The output images of this script node. This list has a fixed size, which is determined by the number of output images configured for this node. The value passed to the output port should be an array of bytes encoding an SVG or PNG image.

Example:

data = knime_io.input_tables[0].to_pandas()
buffer = io.BytesIO()

pyplot.figure()
pyplot.plot('x', 'y', data=data)
pyplot.savefig(buffer, format='svg')

knime_io.output_images[0] = buffer.getvalue()

knime_io.output_objects: List = <knime_table._FixedSizeListView object>

The output objects of this script node.
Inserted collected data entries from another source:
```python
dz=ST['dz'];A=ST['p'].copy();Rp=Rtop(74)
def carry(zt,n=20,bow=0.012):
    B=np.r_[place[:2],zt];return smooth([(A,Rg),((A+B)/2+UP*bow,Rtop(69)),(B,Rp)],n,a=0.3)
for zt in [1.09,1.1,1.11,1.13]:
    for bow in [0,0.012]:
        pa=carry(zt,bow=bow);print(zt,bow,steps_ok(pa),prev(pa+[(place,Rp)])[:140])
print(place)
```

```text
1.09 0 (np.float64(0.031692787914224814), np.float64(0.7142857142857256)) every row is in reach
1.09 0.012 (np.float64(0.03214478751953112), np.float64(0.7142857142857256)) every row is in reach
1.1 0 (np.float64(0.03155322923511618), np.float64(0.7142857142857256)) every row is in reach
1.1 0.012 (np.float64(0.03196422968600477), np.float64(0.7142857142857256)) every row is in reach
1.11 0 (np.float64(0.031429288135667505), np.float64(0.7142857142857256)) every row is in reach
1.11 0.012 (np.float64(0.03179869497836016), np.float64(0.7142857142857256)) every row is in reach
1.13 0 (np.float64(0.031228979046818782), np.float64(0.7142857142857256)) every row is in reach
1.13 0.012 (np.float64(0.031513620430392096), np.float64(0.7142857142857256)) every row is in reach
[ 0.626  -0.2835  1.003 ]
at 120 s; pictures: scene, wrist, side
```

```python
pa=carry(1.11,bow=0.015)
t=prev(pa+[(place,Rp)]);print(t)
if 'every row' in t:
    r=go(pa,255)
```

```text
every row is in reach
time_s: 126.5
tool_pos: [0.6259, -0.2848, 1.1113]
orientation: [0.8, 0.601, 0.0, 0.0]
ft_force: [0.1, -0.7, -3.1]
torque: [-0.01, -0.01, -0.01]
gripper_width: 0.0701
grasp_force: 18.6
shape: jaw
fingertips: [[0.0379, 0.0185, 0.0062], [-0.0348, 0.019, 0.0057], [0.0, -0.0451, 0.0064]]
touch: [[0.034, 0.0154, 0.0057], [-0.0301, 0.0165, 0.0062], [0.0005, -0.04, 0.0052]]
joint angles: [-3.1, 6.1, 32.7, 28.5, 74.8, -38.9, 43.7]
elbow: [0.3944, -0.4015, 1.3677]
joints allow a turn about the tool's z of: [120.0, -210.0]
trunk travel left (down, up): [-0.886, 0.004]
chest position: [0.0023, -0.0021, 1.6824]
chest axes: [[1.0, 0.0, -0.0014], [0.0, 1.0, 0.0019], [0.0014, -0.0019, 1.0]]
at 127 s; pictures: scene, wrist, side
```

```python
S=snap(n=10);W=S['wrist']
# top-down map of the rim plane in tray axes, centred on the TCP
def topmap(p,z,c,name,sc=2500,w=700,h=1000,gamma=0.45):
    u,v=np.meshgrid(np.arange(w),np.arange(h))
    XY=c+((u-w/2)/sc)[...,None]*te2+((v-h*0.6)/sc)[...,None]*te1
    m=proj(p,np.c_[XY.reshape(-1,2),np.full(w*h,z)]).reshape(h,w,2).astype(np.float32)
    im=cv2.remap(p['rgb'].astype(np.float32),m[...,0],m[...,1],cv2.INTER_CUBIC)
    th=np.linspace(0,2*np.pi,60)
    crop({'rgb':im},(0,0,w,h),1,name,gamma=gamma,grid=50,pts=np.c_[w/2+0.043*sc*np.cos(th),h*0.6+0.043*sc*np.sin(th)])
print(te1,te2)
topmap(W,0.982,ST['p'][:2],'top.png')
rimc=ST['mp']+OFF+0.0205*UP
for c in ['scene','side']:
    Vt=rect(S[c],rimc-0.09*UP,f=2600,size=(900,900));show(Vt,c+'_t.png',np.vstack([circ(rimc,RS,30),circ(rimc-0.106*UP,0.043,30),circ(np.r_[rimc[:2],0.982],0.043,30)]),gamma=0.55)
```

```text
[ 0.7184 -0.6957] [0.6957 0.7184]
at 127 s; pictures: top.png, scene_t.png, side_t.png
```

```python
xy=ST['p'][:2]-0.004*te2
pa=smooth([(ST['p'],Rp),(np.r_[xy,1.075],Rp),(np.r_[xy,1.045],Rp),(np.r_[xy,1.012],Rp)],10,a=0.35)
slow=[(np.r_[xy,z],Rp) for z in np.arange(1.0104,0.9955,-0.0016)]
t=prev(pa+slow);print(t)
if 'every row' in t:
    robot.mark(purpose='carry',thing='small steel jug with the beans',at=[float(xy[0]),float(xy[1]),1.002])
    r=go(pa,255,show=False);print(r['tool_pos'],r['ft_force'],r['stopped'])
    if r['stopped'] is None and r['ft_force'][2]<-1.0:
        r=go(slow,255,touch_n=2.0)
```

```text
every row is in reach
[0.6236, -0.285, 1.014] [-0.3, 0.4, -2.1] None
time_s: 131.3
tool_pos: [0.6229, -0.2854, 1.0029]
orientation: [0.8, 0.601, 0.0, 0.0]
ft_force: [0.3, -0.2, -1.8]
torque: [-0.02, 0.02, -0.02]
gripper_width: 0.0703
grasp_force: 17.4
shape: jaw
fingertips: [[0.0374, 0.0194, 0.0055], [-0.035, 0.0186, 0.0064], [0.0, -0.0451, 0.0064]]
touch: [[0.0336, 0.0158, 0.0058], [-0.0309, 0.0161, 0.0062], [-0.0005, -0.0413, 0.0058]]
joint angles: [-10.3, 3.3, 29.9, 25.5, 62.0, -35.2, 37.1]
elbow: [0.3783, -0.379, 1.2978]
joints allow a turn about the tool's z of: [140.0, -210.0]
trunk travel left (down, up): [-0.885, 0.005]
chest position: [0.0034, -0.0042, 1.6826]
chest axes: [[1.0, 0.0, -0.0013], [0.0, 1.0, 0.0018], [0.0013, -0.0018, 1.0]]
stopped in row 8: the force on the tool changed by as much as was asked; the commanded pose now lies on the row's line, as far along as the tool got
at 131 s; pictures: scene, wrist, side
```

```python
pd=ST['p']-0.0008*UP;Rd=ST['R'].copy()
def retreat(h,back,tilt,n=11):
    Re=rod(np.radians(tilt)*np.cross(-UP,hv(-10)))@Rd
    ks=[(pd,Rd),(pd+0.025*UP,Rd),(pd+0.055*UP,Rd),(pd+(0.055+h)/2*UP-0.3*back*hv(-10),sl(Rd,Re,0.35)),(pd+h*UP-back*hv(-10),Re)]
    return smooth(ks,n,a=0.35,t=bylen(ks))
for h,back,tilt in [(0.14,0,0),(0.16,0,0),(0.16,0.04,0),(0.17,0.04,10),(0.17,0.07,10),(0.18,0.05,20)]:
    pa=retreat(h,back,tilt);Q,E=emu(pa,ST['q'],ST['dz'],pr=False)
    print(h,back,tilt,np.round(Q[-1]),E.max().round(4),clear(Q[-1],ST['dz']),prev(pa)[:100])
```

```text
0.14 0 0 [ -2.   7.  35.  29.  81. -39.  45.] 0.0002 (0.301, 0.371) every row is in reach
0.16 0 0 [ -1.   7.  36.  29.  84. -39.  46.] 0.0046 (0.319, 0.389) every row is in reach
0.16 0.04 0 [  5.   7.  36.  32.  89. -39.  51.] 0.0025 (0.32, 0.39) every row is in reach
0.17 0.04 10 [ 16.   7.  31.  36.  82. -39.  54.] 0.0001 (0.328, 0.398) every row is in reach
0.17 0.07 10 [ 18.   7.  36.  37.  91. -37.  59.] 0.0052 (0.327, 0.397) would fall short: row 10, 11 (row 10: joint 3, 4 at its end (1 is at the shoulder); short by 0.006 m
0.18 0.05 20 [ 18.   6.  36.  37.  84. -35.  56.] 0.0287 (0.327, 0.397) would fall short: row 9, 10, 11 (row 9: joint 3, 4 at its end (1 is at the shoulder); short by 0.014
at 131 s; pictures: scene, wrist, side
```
This list has a fixed size, which is determined by the number of output object ports configured for this node. Each output object can be an arbitrary Python object as long as it can be pickled. Use this to, for example, pass a trained model to another Python script node.

Example:

model = torchvision.models.resnet18()
...
# train/finetune model
...
knime_io.output_objects[0] = model

knime_io.output_tables: List[WriteTable] = <knime_table._FixedSizeListView object>

The output tables of this script node. This list has a fixed size, which is determined by the number of output table ports configured for this node. You should assign a WriteTable or BatchWriteTable to each output port of this node. See the factory methods knime_io.write_table() and knime_io.batch_write_table() below.

Example:

knime_io.output_tables[0] = knime_io.write_table(my_pandas_df)

Factory methods

Use these methods to fill the knime_io.output_tables.

knime_io.batch_write_table() → BatchWriteTable

Factory method to create an empty BatchWriteTable that can be filled sequentially batch by batch (see Example).

Example:

table = knime_io.batch_write_table()
table.append(df_1)
table.append(df_2)
knime_io.output_tables[0] = table

knime_io.write_table(data: Union[ReadTable, pandas.DataFrame, pyarrow.Table], sentinel: Optional[Union[str, int]] = None) → WriteTable

Factory method to create a WriteTable given a pandas.DataFrame or a pyarrow.Table. If the input is a pyarrow.Table, its first column must contain unique row identifiers of type ‘string’.

Example:

knime_io.output_tables[0] = knime_io.write_table(my_pandas_df, sentinel="min")

Parameters

data – A ReadTable, pandas.DataFrame or a pyarrow.Table
sentinel –
Interpret the following values in integral columns as missing value:
- "min" min int32 or min int64 depending on the type of the column
- "max" max int32 or max int64 depending on the type of the column
- a special integer value that should be interpreted as missing value

Classes

class knime_table.Batch

A batch is a part of a table containing data. A batch should always fit into system memory, thus all methods accessing the data will be processed immediately and synchronously.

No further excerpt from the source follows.